Spirituality has become a growing trend, especially on social media. Terms like “WitchTok,” “Reiki,” or “tarot reading” are widely searched and have collectively reached tens of billions of views. On platforms like TikTok, Instagram, and YouTube, spiritual content is more popular than ever. The hashtag #witchtok alone has surpassed over 30 billion views on TikTok, while #reiki and #tarot have each accumulated several billion more.
This development gained significant momentum during the COVID-19 pandemic, when social contact was restricted and people were confined to their homes due to lockdowns and distancing measures. One noticeable result was the surge of Reiki videos online.
Reiki is a form of energy healing with roots in Eastern traditions. Practitioners—often referred to as Reiki masters—work with the idea of energy centers, or chakras, within the body. The underlying belief is that when energy flows freely again, emotional or physical blockages can be released.
In many online formats, Reiki is presented as something that can work across distance and time. In other words, its effects are believed to remain intact even through a screen.
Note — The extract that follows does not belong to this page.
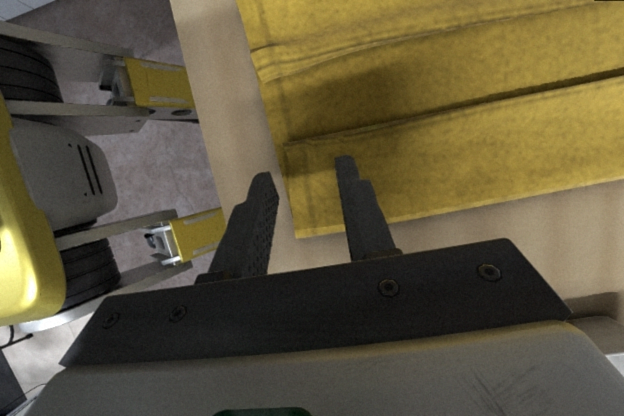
For many people during isolation, this became a form of substitute connection. A Reiki session via video often includes direct, personal communication, calming music, affirmations, and slow, deliberate hand movements. It creates an atmosphere of care and attention—sometimes combined with explicit promises of healing: Reiki for migraines, for instant happiness, for financial abundance, or even for breaking curses.
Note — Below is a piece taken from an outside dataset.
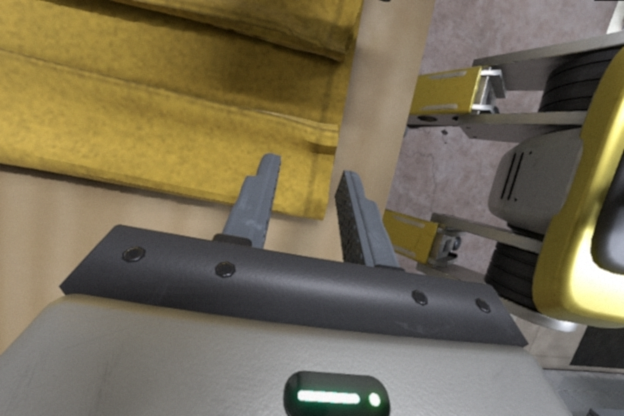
In essence, it becomes a replacement for positive social interaction—paired with the suggestion of a solution for almost any problem. The underlying message is simple: someone is taking care of you.
This is not a critique of spirituality itself, but of the way it is increasingly packaged, marketed, and sold.
Over time, the promises attached to these practices have expanded. Content that draws on mystical, magical, or occult elements is no longer niche—it has become mainstream. Practices such as tarot reading, manifestation rituals, deity work, or “cord cutting” are widely consumed, with certain themes like removing “money blocks” gaining particular popularity.
What this reveals is not just a trend—but a growing need. People are engaging more than ever with fundamental questions of meaning—and they are searching for answers.
The question of life’s purpose has not disappeared. It has become more complex. Traditional markers of stability—career, income, property, family—no longer provide the same sense of certainty. People are confronted with a fragile global reality, personal crises, and very real existential fears. Simple answers no longer seem sufficient.
As social, cultural, familial, and political structures shift, many people lose their sense of orientation. The external frameworks that once provided stability are no longer reliable.
And where orientation is lost, quick solutions will always emerge—often promising much, and costing more.
Individual sessions for tarot, energy healing, or Reiki frequently range between $50 and $300 or more per hour. At the same time, it is easily overlooked that real-life financial struggles cannot be resolved through a remote session or rituals aimed at “breaking generational curses.”
The concerns people bring into these spaces are real—but their causes are often rooted in material conditions: socioeconomic position, environment, mental and physical health, and overall life circumstances. These are not issues that can be resolved in five minutes, or even within a paid session.
And yet, these services are still sought out—because they offer something that has become increasingly rare in everyday life: the feeling that someone genuinely cares.

They create a sense of comfort, of being understood, of arriving—if only for a moment—in an otherwise overwhelming world.
What is being sold is not solutions, but emotions: closeness, hope, control.
And above all, they address one of the most pressing experiences of our time: loneliness.
In the United States, around one in two adults report feeling lonely on a regular basis. This reveals that the issue goes far beyond a search for meaning.
What is being offered is a gesture—a hand reaching out, a promise. Simple, comforting, and easy to accept.
The real product is not spirituality itself, but the regulation of inner pain: a way to soothe loneliness, to cope with constant overwhelm, and to regain a sense of control in an increasingly chaotic world.
Because when spirituality becomes a commodity—something to be consumed—it ultimately promises one thing:
that everything will somehow be okay.